Could you ask your employer if you can go back to working 28 hours over 3 long days with your MIL having your son 1 day, at nursery for 2 days meaning you have 4 days off again?

That way your step-daughter can come Wednesdays and you still get a day just you and your son? Would that work?

if not, tell your husband to do a couple of long days a week like you do and then he has plenty of time to finish early and enjoy his daughter's company without you being the go to adult.

Closetbeanmuncher · 03/10/2022 00:29

You’ve posted about this before, ffs grow a spine and tell him NO.

Ilady · 03/10/2022 00:41

I can understand why you had enough of this current situation. Your working 4 days and possibly long hours those days. Your day off is Wed and you want to spend that time with your son, relax or make plans where you don't have to be home at 3.00 to suit your 13 year old step daughter.

You need to tell your husband that it not your job to be available at 3.00 every Wed afternoon when his daughter comes around. Tell him that you work 4 long days a week and it your day off.
In fact I tell him that he can come early that day to deal with her.
If he does not listen to you I would be gone every Wed afternoon for a few weeks. Tell him you asked him to come home early but since he refuses to do this you have no other choice.
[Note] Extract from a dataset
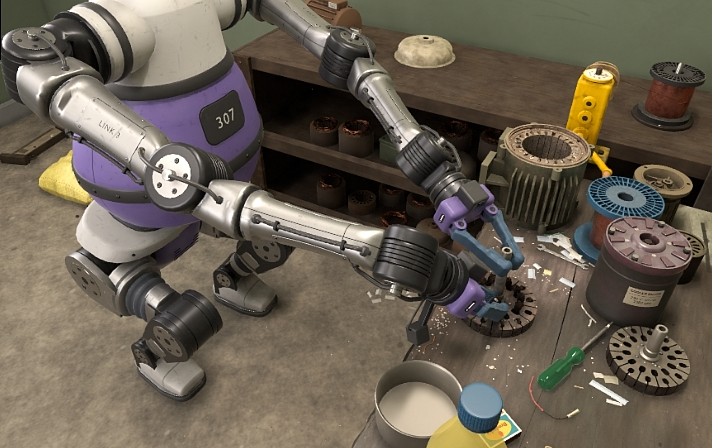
I also tell him that he needs to step up at the weekends to spend more time with his daughter and that you both need to work on her social skills. He needs to bring her out of the house over the weekend on her own and give you a break.
He needs to be told that at 13 years of age she needs to be aware that the world does not revolve around her and what she wants.
Tell him that your sick of her being like your shadow, constantly wanting your time, her never shutting up, expecting that she get certain meals, watches the TV programs she wants ect.
I would also tell him that if she continues to be let go on with this behaviour that she will end up with no friends. In a few years time she could be going to college, end up in a shared house with students of her age and she will be hated their if she is like this.

You need to make new rules for when she comes around. Your no longer going to let her continue to dominate your time and control the TV or decide what you watch on this.
I let her watch programs up to say 9.00 but after that you decide what you want to watch.
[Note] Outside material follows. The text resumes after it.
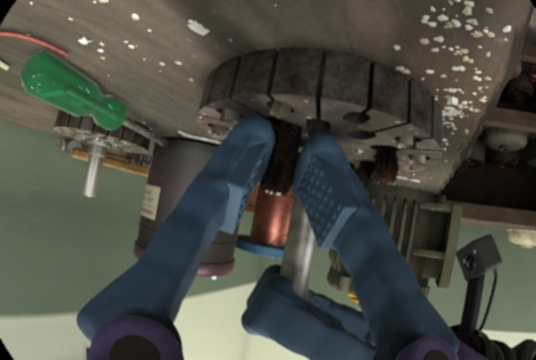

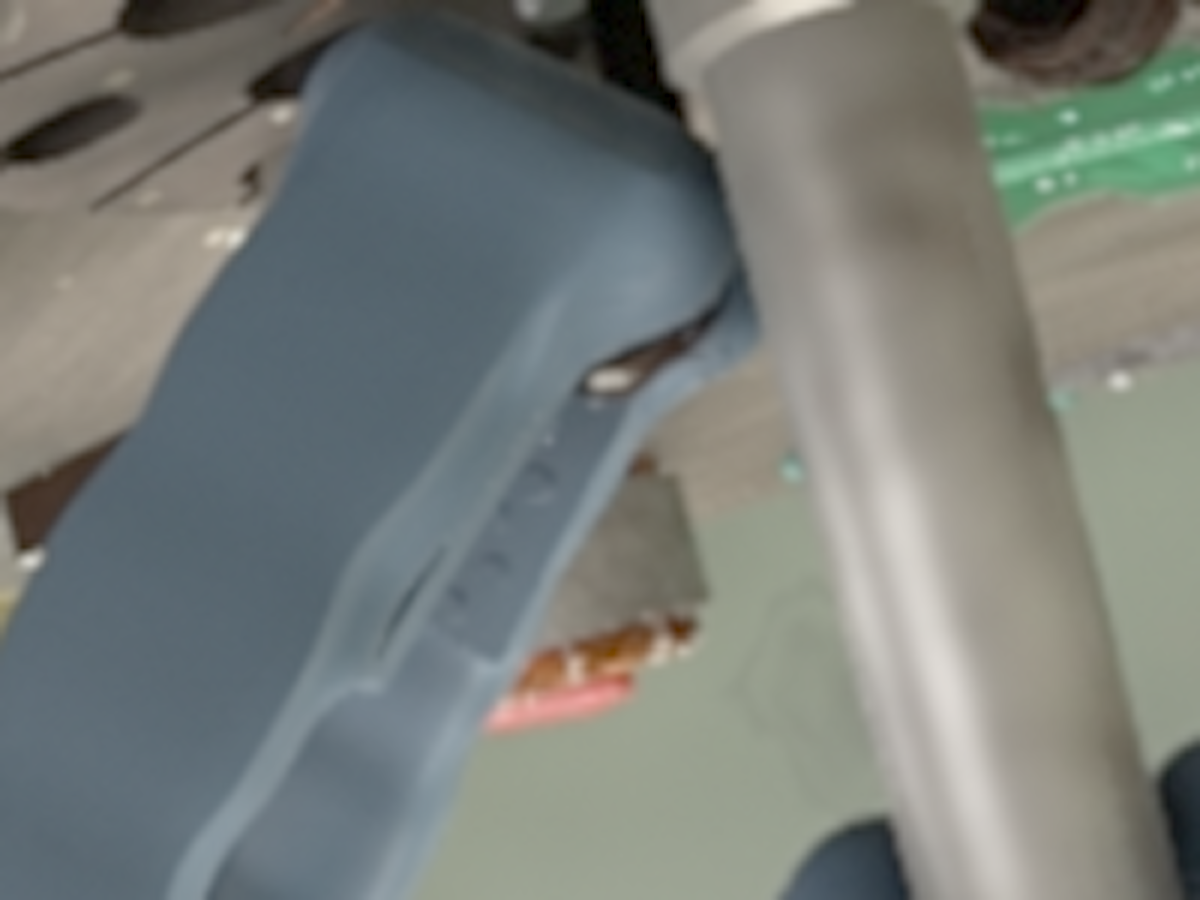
When she starts looking for you to stop things, tell her I will chat to you later as I am busy. The same when she wants to dance, show you tic tocks ect. Tell her to go to your father and show him, ask him ect.
Go to your bedroom to read a book, go on the internet ect and tell your DH and dsd you be back later and you don't want to be disturbed.
I would also tell her that due to the cost of living and the bills going up she won't be having steak, prawns and takeaways every weekend. She has to eat what's on offer as your not cooking just what she likes.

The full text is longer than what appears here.